La mort des chrétiens est une nouvelle naissance, comme le fut notre baptême.

Ce soir, c’est aussi l’Evangile des pèlerins d’Emmaüs qui résonne pour nous.
Pèlerin d’Emmaüs, pèlerin d’espérance, le pape François aimait à rappeler que le pasteur, était, parfois devant son peuple, pour indiquer la route, d’autres fois au milieu de lui, partageant tout de la vie de tous, et d’autres fois encore derrière le peuple, pour suivre ceux qui lui indiquaient la route.

Frères et Sœurs, rendons grâce pour la vie et pour le ministère du pape François.
Prions pour lui alors que se poursuit son voyage au-delà de ce monde.
Qu’il demeure ce pèlerin d’espérance qu’il nous appelle tous à mieux être durant cette année jubilaire.

 

 

Prière universelle, proposée par Mgr Pascal Wintzer

En cette octave de Pâques, dans la lumière de la Résurrection du Seigneur, confions le pape François à l’amour et à la miséricorde du Père.

  1. Élu pape en 2013, Jorge-Mario Bergoglio déclara que les cardinaux avaient choisi un Pape qui venait du bout du monde. 
    Le pape François, par sa personne, sa vie, ses paroles a fait percevoir à l’Église toute sa catholicité, faite de femmes et d’hommes de tous les continents, de toutes les cultures.
    Nous t’en prions Seigneur, aide-nous à grandir dans la fraternité qui nous relie tous, enfants du même Père.
     
  2. Le premier déplacement du pape François fut pour l’île de Lampedusa, dans la Méditerranée. Il n’a jamais pris son parti des désordres du monde qui poussent tant et tant de personnes à quitter leur pays pour risquer leur vie dans l’espérance d’une maison plus sûre.
    Nous t’en prions Seigneur, éclaire nos intelligences et nos cœurs pour que nous agissions pour des conditions de vie, chez nous et ailleurs dans le monde, qui respectent les droits de chacun.
     
  3. Reprenant les paroles de celui dont il choisit le nom, François, le Pape chanta la beauté du monde, de tout être humain, des animaux, des végétaux, de l’eau et du vent, Laudato si’ Ô mi Signore.
    Nous avons encore à beaucoup changer pour comprendre que “tout est lié”, que la préservation de la planète est au bénéfice de chacun de nous.
    Nous t’en prions Seigneur, aide-nous, chrétiens et personnes de bonne volonté, à réfréner nos instincts prédateurs pour respecter et préserver ce qu’il y a de fragile dans le monde.
     
  4. À la suite du pape Benoît XVI, le pape François a agi pour rendre justice et protéger les personnes, surtout les femmes et les enfants, qui ont eu ou qui ont encore à subir la violence de la part de prêtres, de religieux, de personnes engagées dans l’Église catholique.
    Nous t’en prions Seigneur, aide chacun à ne pas détourner le regard, à ne pas fermer les yeux lorsqu’il apprend des faits de violence.
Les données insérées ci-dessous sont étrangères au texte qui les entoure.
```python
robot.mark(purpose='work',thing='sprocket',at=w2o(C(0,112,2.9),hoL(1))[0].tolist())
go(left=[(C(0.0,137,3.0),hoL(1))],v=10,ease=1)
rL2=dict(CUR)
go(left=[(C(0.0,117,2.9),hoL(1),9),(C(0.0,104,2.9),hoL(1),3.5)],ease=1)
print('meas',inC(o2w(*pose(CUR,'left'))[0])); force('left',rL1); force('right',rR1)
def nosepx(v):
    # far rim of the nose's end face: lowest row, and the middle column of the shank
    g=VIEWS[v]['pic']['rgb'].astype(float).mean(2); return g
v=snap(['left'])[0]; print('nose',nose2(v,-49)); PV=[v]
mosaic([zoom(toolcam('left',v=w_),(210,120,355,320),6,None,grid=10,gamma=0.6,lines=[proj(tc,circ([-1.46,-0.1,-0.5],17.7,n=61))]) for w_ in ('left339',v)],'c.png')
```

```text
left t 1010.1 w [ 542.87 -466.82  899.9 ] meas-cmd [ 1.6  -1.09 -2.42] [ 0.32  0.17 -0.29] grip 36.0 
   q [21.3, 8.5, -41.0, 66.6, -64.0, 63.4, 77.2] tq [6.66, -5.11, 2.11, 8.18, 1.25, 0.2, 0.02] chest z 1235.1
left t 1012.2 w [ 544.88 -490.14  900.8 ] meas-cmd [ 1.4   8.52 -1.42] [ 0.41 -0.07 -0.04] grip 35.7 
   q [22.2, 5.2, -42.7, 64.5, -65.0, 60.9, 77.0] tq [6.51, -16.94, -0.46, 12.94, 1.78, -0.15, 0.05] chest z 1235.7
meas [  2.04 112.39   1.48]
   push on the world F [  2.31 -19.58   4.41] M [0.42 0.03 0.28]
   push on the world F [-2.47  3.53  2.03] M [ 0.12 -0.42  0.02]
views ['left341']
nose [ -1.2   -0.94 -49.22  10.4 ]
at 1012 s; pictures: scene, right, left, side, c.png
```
Qu’aucun de nous ne soit complice par son silence ou sa pusillanimité.

 

Seigneur accueille les prières que nous t’adressons en ce jour. Elles se joignent à notre action de grâce pour celui qui t’a servi par sa vie et sa parole, le pape François. Nous te le recommandons, toi qui vis et règne pour les siècles des siècles.